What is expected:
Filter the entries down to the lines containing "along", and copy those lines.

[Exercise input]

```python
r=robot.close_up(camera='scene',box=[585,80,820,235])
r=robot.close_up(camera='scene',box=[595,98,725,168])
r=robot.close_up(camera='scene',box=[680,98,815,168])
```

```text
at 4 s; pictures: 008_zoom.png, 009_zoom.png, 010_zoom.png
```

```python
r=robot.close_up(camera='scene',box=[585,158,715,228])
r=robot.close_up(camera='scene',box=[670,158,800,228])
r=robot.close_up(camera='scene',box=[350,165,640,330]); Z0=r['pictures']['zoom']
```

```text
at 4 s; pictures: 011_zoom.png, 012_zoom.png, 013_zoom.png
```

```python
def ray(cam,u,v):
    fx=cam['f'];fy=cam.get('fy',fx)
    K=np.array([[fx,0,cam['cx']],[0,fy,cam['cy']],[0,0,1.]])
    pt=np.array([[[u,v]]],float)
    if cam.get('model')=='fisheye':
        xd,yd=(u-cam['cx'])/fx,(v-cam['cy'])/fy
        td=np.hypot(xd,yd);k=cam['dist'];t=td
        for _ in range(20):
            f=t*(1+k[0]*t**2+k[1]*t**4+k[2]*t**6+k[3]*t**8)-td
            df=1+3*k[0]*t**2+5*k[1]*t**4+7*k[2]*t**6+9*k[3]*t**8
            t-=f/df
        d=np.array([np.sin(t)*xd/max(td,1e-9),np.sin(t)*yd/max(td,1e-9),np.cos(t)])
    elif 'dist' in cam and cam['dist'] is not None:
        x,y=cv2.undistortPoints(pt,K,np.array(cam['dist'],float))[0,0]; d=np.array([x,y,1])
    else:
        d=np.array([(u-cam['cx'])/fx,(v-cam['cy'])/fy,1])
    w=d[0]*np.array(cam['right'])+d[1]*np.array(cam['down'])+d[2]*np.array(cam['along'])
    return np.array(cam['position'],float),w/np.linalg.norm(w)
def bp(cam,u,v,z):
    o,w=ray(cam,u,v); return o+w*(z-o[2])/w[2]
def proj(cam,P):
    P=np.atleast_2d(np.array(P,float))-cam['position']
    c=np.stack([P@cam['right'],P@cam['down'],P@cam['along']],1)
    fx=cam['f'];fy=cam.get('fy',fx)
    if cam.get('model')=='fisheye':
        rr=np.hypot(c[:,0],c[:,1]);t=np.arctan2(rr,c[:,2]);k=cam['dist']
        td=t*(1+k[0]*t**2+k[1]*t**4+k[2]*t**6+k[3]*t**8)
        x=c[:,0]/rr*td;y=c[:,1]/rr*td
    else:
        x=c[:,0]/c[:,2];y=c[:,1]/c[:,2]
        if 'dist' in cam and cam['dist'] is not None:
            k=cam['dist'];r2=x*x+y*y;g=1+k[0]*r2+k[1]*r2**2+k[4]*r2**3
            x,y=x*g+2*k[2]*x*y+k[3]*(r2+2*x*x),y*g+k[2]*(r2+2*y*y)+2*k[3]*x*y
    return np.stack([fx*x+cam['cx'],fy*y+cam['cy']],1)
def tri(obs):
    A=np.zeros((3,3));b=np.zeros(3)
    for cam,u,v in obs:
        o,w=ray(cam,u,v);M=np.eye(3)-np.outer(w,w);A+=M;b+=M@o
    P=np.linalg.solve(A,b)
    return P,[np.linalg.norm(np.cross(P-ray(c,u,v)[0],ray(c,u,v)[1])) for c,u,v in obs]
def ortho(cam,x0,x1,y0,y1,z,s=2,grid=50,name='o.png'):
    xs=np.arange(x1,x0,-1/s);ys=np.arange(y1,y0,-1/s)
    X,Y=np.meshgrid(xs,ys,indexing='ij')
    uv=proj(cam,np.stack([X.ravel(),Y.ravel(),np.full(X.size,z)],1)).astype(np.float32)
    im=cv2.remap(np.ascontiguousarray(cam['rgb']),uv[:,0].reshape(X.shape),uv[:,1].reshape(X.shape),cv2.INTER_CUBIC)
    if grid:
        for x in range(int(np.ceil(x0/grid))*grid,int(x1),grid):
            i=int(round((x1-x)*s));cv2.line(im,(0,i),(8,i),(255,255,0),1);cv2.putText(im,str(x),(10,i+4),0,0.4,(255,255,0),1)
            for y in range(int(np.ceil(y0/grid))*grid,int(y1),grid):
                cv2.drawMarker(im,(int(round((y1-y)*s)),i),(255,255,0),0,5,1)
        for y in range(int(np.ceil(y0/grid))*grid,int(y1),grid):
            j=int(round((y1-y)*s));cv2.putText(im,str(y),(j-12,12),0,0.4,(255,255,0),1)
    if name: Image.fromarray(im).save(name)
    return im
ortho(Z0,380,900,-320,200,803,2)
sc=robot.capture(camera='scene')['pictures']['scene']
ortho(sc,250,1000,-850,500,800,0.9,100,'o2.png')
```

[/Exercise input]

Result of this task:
    w=d[0]*np.array(cam['right'])+d[1]*np.array(cam['down'])+d[2]*np.array(cam['along'])
    c=np.stack([P@cam['right'],P@cam['down'],P@cam['along']],1)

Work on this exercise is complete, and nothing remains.